“The number of persons employed part time for economic reasons (sometimes referred to as involuntary part-time workers), at 7.9 million, changed little in December. These individuals were working part time because their hours had been cut back or because they were unable to find a full-time job.”
“In December, 2.6 million persons were marginally attached to the labor force, essentially unchanged from a year earlier. … These individuals were not in the labor force, wanted and were available for work, and had looked for a job sometime in the prior 12 months.” Note: These 2.6 million Americans were not added to the BLS‘ 12.2 million jobless number “because they had not searched for work in the four weeks preceding the survey.”
It’s hard to find a hard, critical analysis that these jobs numbers demand, but James Pethokoukis at the American Enterprise Institute provided one last week.
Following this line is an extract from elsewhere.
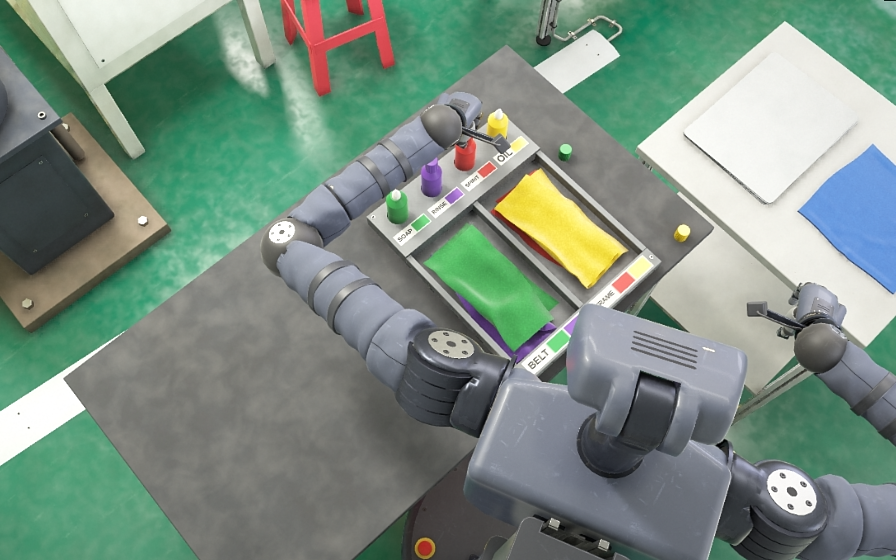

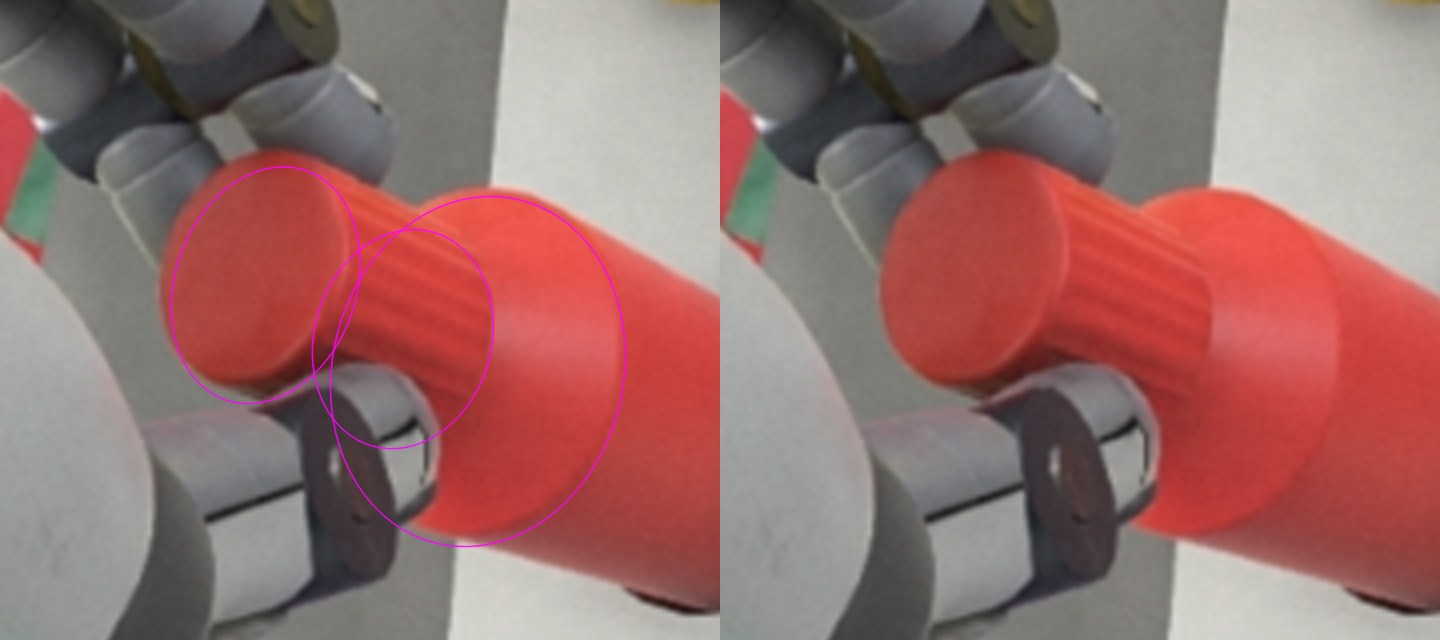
Its headline: “Dismal December jobs report shows another lost year for U.S. workers.” His analysis deserves a wider audience.
December’s BLS number “was the same old, same old. The increase in total nonfarm payroll employment was only a smidgen better than the average 2012 employment growth of 153,000 jobs per month,” Mr. Pethokoukis writes.
“And that was exactly the same as the average monthly gain for 2011,” he adds. “And at that pace, the U.S. won’t return to pre-Great Recession employment levels until after 2025, according to the Jobs Gap calculated from the Hamilton Project.”
Consider these stats from his devastating analysis:
14.4 percent: The real unemployment rate when you add part-timers who want full-time jobs and discouraged workers who still can’t find a job.
10.7 percent: The unemployment rate if the declining labor force participation rate was at its higher January 2009 level.
5.2 percent: The jobless rate Team Obama forecast for December 2012 if Congress passed his $800 billion job stimulus.
If you’re still buying into Mr. Obama’s jobs claim that “we’re making progress” and “moving forward,” you’ve made much of the Washington news media very happy.
Donald Lambro is a syndicated columnist and former chief political correspondent for The Washington Times.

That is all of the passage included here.